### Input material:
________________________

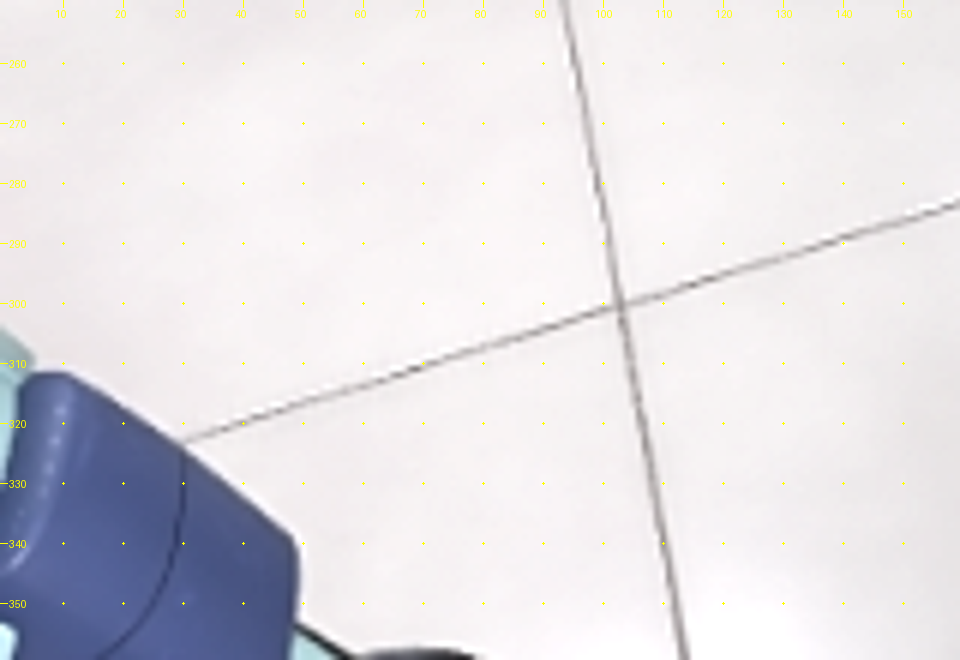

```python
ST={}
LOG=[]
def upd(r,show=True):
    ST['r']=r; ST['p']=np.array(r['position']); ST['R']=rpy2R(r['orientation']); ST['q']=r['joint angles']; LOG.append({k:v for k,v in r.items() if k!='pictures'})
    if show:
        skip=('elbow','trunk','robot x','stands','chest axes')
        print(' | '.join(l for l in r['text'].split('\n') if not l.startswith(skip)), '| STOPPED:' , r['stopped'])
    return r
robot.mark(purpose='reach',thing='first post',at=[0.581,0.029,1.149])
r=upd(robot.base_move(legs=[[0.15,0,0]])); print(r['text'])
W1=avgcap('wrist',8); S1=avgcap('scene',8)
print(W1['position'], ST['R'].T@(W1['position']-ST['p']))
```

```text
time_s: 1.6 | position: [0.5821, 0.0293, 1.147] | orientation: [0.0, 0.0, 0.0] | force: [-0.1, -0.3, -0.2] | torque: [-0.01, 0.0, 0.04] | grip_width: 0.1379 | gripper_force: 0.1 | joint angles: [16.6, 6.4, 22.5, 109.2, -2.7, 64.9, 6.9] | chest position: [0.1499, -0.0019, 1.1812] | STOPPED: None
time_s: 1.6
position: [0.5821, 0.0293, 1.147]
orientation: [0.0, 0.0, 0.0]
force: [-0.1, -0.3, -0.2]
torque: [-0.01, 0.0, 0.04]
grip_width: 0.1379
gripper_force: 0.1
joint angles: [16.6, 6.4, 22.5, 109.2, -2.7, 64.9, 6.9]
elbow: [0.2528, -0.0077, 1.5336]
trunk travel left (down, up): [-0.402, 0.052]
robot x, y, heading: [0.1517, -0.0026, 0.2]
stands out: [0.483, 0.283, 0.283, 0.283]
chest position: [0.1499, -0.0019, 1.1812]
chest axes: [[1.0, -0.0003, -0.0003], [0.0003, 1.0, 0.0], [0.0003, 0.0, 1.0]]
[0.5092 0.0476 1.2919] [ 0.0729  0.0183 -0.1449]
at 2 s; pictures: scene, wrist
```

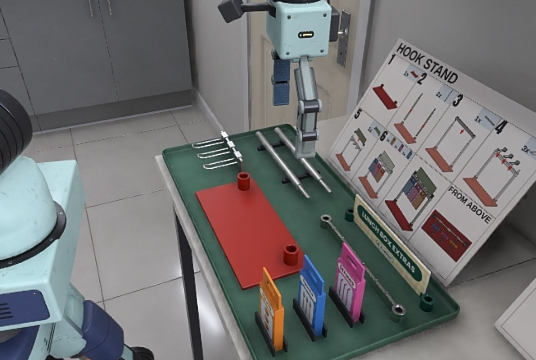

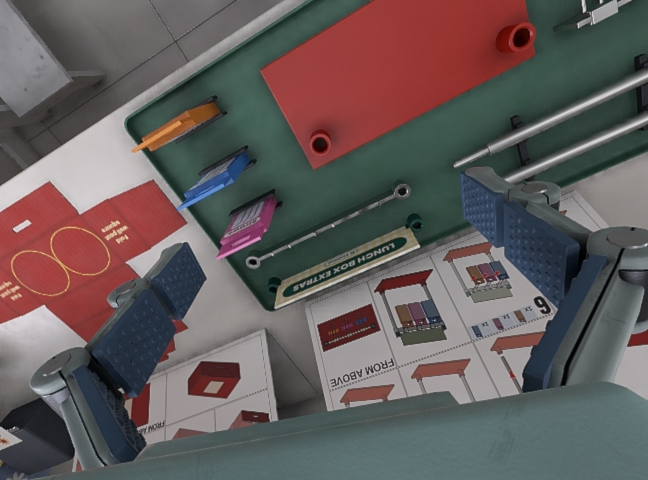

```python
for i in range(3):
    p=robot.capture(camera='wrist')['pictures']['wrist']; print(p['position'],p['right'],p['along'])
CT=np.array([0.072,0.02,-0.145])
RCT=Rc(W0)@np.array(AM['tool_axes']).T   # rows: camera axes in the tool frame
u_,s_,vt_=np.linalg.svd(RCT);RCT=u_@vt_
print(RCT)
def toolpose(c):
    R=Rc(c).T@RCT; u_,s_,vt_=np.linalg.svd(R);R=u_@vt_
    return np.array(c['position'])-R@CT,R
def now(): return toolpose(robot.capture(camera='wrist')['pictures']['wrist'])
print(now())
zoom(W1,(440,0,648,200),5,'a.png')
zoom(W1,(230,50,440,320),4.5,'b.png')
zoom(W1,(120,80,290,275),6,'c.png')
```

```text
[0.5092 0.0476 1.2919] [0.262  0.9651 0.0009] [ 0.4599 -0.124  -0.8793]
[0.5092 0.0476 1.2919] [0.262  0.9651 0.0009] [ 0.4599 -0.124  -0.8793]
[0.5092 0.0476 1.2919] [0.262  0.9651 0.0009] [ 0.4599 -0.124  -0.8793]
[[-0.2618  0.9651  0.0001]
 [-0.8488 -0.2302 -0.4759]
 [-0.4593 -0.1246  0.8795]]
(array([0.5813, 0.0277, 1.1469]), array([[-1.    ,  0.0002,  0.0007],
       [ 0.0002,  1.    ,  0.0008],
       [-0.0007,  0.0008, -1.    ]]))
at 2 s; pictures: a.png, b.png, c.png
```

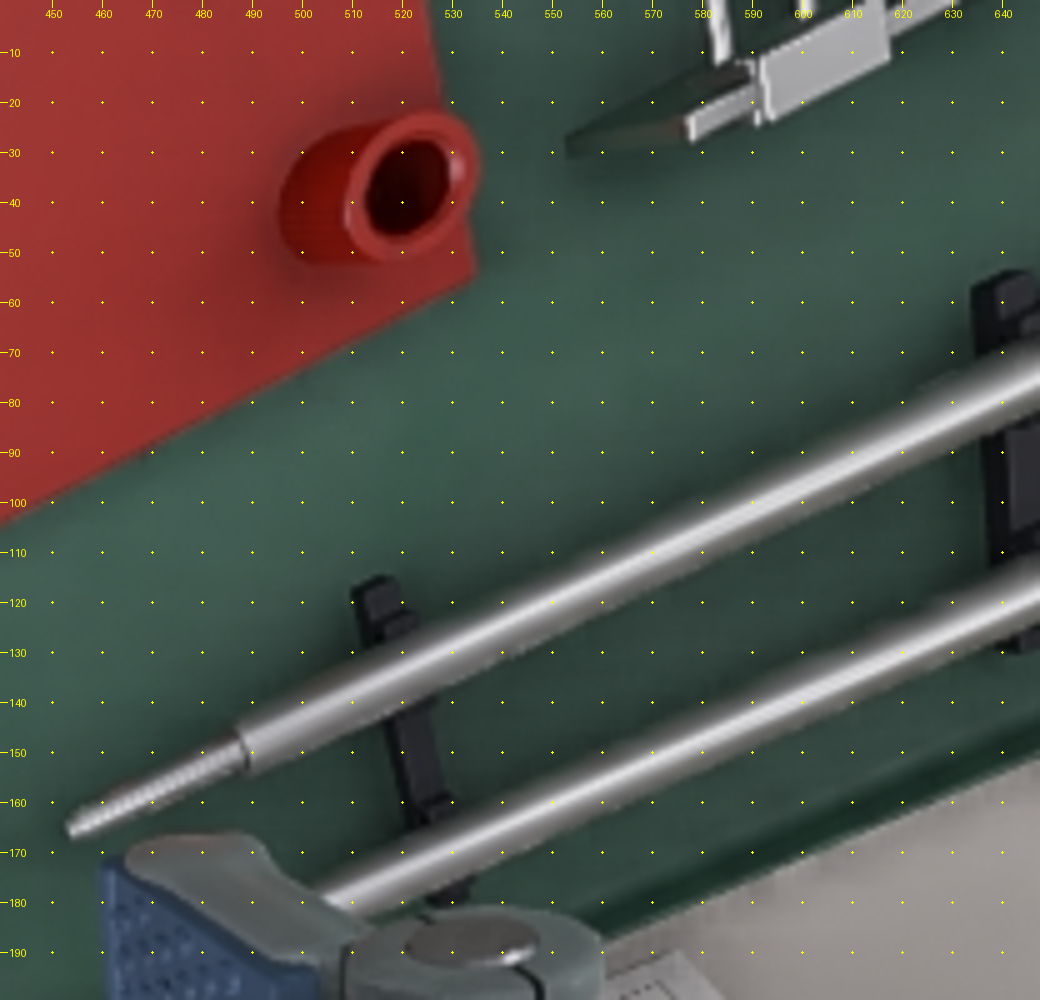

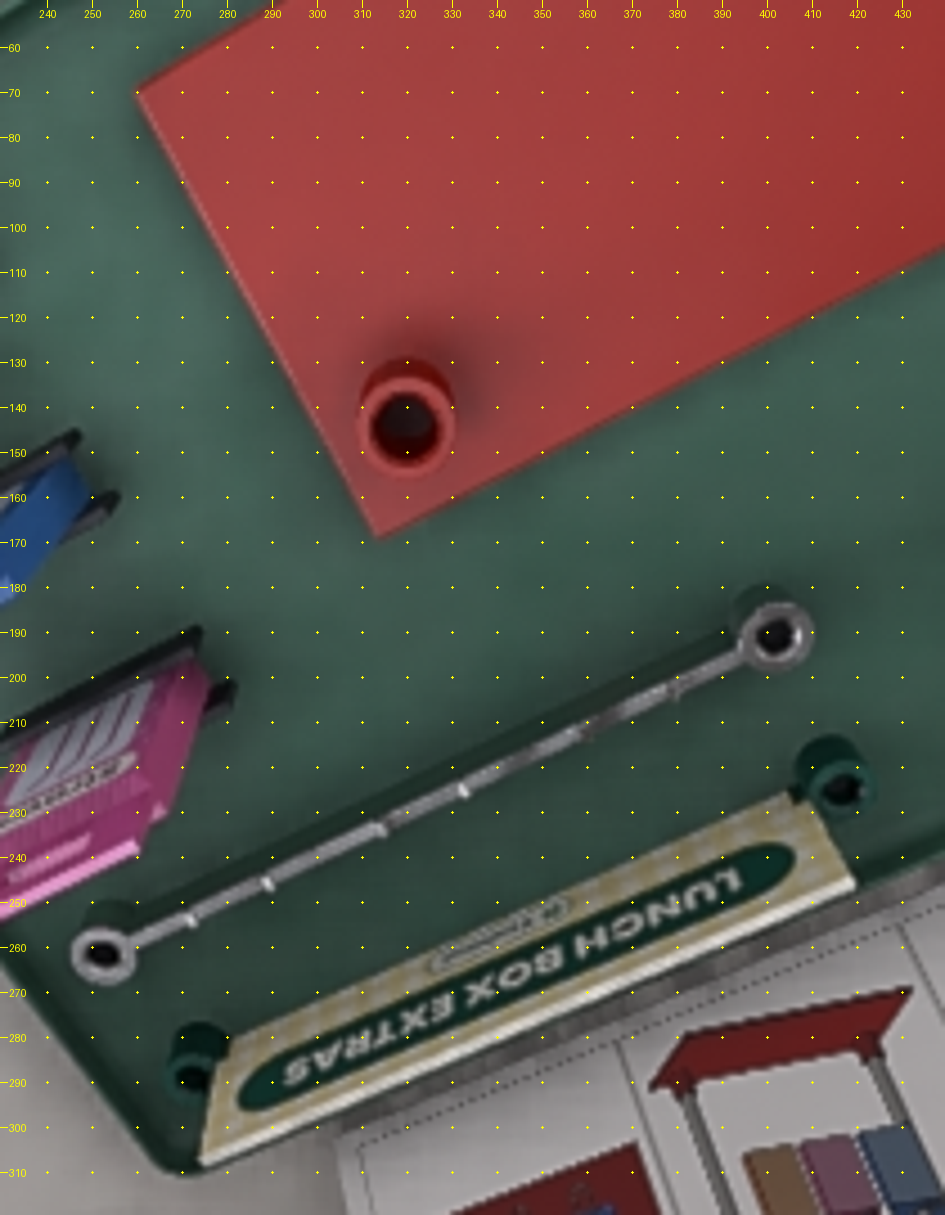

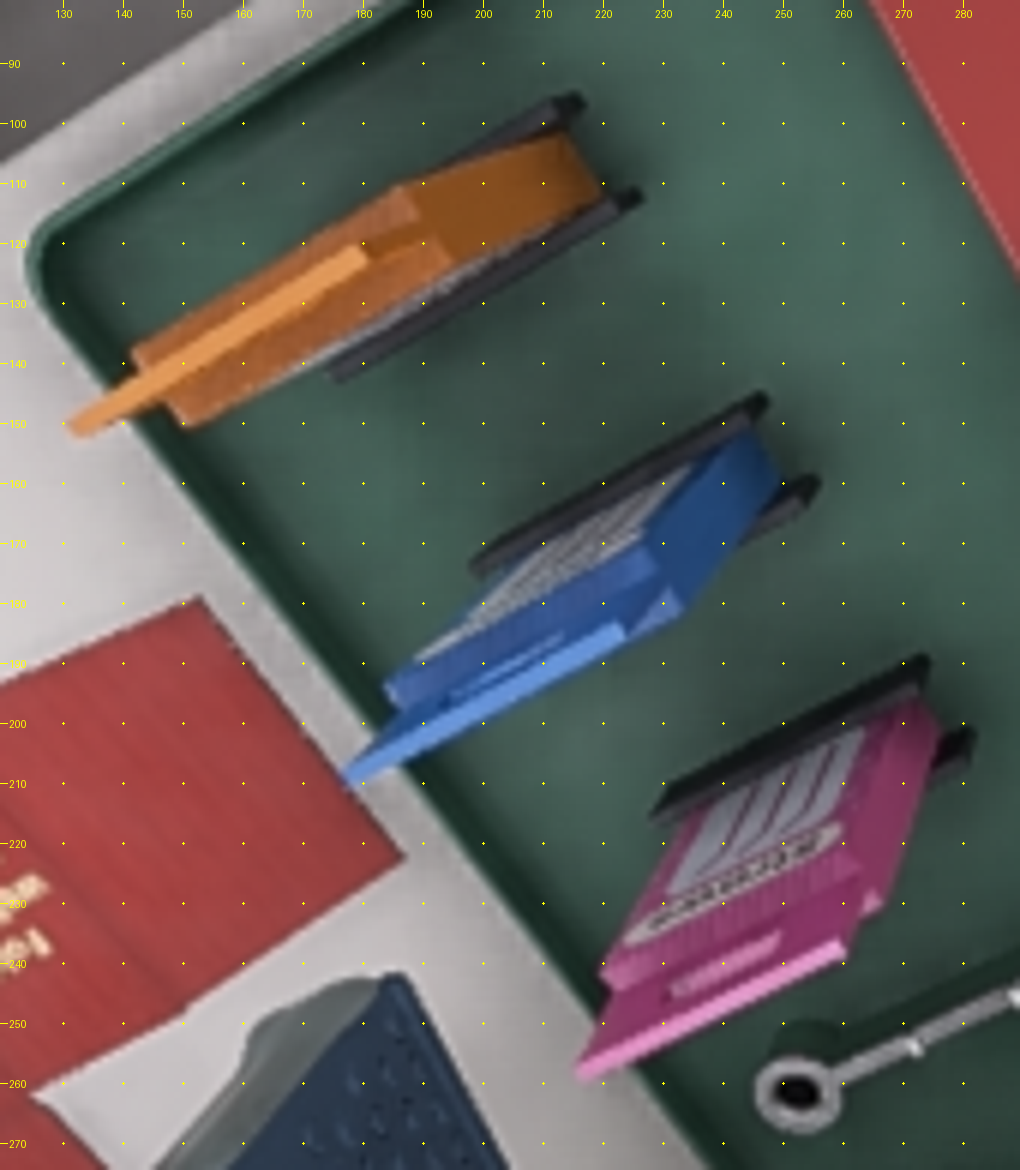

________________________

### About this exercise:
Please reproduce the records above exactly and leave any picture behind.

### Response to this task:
```python
ST={}
LOG=[]
def upd(r,show=True):
    ST['r']=r; ST['p']=np.array(r['position']); ST['R']=rpy2R(r['orientation']); ST['q']=r['joint angles']; LOG.append({k:v for k,v in r.items() if k!='pictures'})
    if show:
        skip=('elbow','trunk','robot x','stands','chest axes')
        print(' | '.join(l for l in r['text'].split('\n') if not l.startswith(skip)), '| STOPPED:' , r['stopped'])
    return r
robot.mark(purpose='reach',thing='first post',at=[0.581,0.029,1.149])
r=upd(robot.base_move(legs=[[0.15,0,0]])); print(r['text'])
W1=avgcap('wrist',8); S1=avgcap('scene',8)
print(W1['position'], ST['R'].T@(W1['position']-ST['p']))
```

```text
time_s: 1.6 | position: [0.5821, 0.0293, 1.147] | orientation: [0.0, 0.0, 0.0] | force: [-0.1, -0.3, -0.2] | torque: [-0.01, 0.0, 0.04] | grip_width: 0.1379 | gripper_force: 0.1 | joint angles: [16.6, 6.4, 22.5, 109.2, -2.7, 64.9, 6.9] | chest position: [0.1499, -0.0019, 1.1812] | STOPPED: None
time_s: 1.6
position: [0.5821, 0.0293, 1.147]
orientation: [0.0, 0.0, 0.0]
force: [-0.1, -0.3, -0.2]
torque: [-0.01, 0.0, 0.04]
grip_width: 0.1379
gripper_force: 0.1
joint angles: [16.6, 6.4, 22.5, 109.2, -2.7, 64.9, 6.9]
elbow: [0.2528, -0.0077, 1.5336]
trunk travel left (down, up): [-0.402, 0.052]
robot x, y, heading: [0.1517, -0.0026, 0.2]
stands out: [0.483, 0.283, 0.283, 0.283]
chest position: [0.1499, -0.0019, 1.1812]
chest axes: [[1.0, -0.0003, -0.0003], [0.0003, 1.0, 0.0], [0.0003, 0.0, 1.0]]
[0.5092 0.0476 1.2919] [ 0.0729  0.0183 -0.1449]
at 2 s; pictures: scene, wrist
```



```python
for i in range(3):
    p=robot.capture(camera='wrist')['pictures']['wrist']; print(p['position'],p['right'],p['along'])
CT=np.array([0.072,0.02,-0.145])
RCT=Rc(W0)@np.array(AM['tool_axes']).T   # rows: camera axes in the tool frame
u_,s_,vt_=np.linalg.svd(RCT);RCT=u_@vt_
print(RCT)
def toolpose(c):
    R=Rc(c).T@RCT; u_,s_,vt_=np.linalg.svd(R);R=u_@vt_
    return np.array(c['position'])-R@CT,R
def now(): return toolpose(robot.capture(camera='wrist')['pictures']['wrist'])
print(now())
zoom(W1,(440,0,648,200),5,'a.png')
zoom(W1,(230,50,440,320),4.5,'b.png')
zoom(W1,(120,80,290,275),6,'c.png')
```

```text
[0.5092 0.0476 1.2919] [0.262  0.9651 0.0009] [ 0.4599 -0.124  -0.8793]
[0.5092 0.0476 1.2919] [0.262  0.9651 0.0009] [ 0.4599 -0.124  -0.8793]
[0.5092 0.0476 1.2919] [0.262  0.9651 0.0009] [ 0.4599 -0.124  -0.8793]
[[-0.2618  0.9651  0.0001]
 [-0.8488 -0.2302 -0.4759]
 [-0.4593 -0.1246  0.8795]]
(array([0.5813, 0.0277, 1.1469]), array([[-1.    ,  0.0002,  0.0007],
       [ 0.0002,  1.    ,  0.0008],
       [-0.0007,  0.0008, -1.    ]]))
at 2 s; pictures: a.png, b.png, c.png
```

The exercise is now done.